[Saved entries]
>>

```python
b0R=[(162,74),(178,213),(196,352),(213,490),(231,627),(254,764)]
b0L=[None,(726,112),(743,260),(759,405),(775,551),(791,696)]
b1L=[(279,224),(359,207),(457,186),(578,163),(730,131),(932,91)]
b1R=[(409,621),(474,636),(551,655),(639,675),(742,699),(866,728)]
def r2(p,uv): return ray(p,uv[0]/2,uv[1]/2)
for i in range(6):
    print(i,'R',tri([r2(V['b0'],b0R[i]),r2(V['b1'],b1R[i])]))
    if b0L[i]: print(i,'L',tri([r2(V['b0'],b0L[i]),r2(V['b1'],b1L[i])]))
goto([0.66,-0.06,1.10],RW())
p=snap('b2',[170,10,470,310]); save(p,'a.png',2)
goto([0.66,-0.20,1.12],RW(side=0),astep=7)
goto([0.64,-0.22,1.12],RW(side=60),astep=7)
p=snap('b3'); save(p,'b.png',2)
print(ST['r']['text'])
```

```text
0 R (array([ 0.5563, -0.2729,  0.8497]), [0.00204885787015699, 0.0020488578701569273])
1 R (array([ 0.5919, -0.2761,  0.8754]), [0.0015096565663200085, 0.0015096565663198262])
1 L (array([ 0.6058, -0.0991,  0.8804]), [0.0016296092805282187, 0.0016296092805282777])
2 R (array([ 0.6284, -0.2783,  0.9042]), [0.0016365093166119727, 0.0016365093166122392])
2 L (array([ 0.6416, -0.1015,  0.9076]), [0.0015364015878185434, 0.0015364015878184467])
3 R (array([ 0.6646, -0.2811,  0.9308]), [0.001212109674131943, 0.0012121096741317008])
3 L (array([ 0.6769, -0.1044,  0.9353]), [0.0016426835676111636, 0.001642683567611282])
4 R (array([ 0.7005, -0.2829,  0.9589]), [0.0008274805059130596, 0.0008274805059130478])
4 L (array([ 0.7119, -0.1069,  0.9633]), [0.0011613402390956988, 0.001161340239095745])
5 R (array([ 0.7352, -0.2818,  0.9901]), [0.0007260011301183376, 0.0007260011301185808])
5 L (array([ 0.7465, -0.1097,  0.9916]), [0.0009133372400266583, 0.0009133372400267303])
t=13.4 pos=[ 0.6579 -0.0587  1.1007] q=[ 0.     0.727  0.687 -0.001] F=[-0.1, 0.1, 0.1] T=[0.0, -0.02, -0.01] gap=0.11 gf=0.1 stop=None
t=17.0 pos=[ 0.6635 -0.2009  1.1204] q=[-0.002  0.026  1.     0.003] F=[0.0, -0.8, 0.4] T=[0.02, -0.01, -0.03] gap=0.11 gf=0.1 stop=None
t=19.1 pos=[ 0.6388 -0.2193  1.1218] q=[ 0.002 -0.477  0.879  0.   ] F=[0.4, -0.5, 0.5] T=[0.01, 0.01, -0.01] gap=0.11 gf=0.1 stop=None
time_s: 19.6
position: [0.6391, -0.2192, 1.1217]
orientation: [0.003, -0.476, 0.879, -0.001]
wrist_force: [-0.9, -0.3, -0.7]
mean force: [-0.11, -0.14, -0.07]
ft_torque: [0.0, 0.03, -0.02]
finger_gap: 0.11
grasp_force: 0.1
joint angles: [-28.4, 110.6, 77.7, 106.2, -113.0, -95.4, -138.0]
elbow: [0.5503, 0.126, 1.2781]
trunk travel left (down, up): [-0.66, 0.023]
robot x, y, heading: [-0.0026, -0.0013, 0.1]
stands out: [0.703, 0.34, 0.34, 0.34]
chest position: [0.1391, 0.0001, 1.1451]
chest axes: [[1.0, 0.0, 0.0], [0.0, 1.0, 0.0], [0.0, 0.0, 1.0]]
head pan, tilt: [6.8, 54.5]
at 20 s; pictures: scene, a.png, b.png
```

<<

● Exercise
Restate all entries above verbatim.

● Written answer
```python
b0R=[(162,74),(178,213),(196,352),(213,490),(231,627),(254,764)]
b0L=[None,(726,112),(743,260),(759,405),(775,551),(791,696)]
b1L=[(279,224),(359,207),(457,186),(578,163),(730,131),(932,91)]
b1R=[(409,621),(474,636),(551,655),(639,675),(742,699),(866,728)]
def r2(p,uv): return ray(p,uv[0]/2,uv[1]/2)
for i in range(6):
    print(i,'R',tri([r2(V['b0'],b0R[i]),r2(V['b1'],b1R[i])]))
    if b0L[i]: print(i,'L',tri([r2(V['b0'],b0L[i]),r2(V['b1'],b1L[i])]))
goto([0.66,-0.06,1.10],RW())
p=snap('b2',[170,10,470,310]); save(p,'a.png',2)
goto([0.66,-0.20,1.12],RW(side=0),astep=7)
goto([0.64,-0.22,1.12],RW(side=60),astep=7)
p=snap('b3'); save(p,'b.png',2)
print(ST['r']['text'])
```

```text
0 R (array([ 0.5563, -0.2729,  0.8497]), [0.00204885787015699, 0.0020488578701569273])
1 R (array([ 0.5919, -0.2761,  0.8754]), [0.0015096565663200085, 0.0015096565663198262])
1 L (array([ 0.6058, -0.0991,  0.8804]), [0.0016296092805282187, 0.0016296092805282777])
2 R (array([ 0.6284, -0.2783,  0.9042]), [0.0016365093166119727, 0.0016365093166122392])
2 L (array([ 0.6416, -0.1015,  0.9076]), [0.0015364015878185434, 0.0015364015878184467])
3 R (array([ 0.6646, -0.2811,  0.9308]), [0.001212109674131943, 0.0012121096741317008])
3 L (array([ 0.6769, -0.1044,  0.9353]), [0.0016426835676111636, 0.001642683567611282])
4 R (array([ 0.7005, -0.2829,  0.9589]), [0.0008274805059130596, 0.0008274805059130478])
4 L (array([ 0.7119, -0.1069,  0.9633]), [0.0011613402390956988, 0.001161340239095745])
5 R (array([ 0.7352, -0.2818,  0.9901]), [0.0007260011301183376, 0.0007260011301185808])
5 L (array([ 0.7465, -0.1097,  0.9916]), [0.0009133372400266583, 0.0009133372400267303])
t=13.4 pos=[ 0.6579 -0.0587  1.1007] q=[ 0.     0.727  0.687 -0.001] F=[-0.1, 0.1, 0.1] T=[0.0, -0.02, -0.01] gap=0.11 gf=0.1 stop=None
t=17.0 pos=[ 0.6635 -0.2009  1.1204] q=[-0.002  0.026  1.     0.003] F=[0.0, -0.8, 0.4] T=[0.02, -0.01, -0.03] gap=0.11 gf=0.1 stop=None
t=19.1 pos=[ 0.6388 -0.2193  1.1218] q=[ 0.002 -0.477  0.879  0.   ] F=[0.4, -0.5, 0.5] T=[0.01, 0.01, -0.01] gap=0.11 gf=0.1 stop=None
time_s: 19.6
position: [0.6391, -0.2192, 1.1217]
orientation: [0.003, -0.476, 0.879, -0.001]
wrist_force: [-0.9, -0.3, -0.7]
mean force: [-0.11, -0.14, -0.07]
ft_torque: [0.0, 0.03, -0.02]
finger_gap: 0.11
grasp_force: 0.1
joint angles: [-28.4, 110.6, 77.7, 106.2, -113.0, -95.4, -138.0]
elbow: [0.5503, 0.126, 1.2781]
trunk travel left (down, up): [-0.66, 0.023]
robot x, y, heading: [-0.0026, -0.0013, 0.1]
stands out: [0.703, 0.34, 0.34, 0.34]
chest position: [0.1391, 0.0001, 1.1451]
chest axes: [[1.0, 0.0, 0.0], [0.0, 1.0, 0.0], [0.0, 0.0, 1.0]]
head pan, tilt: [6.8, 54.5]
at 20 s; pictures: scene, a.png, b.png
```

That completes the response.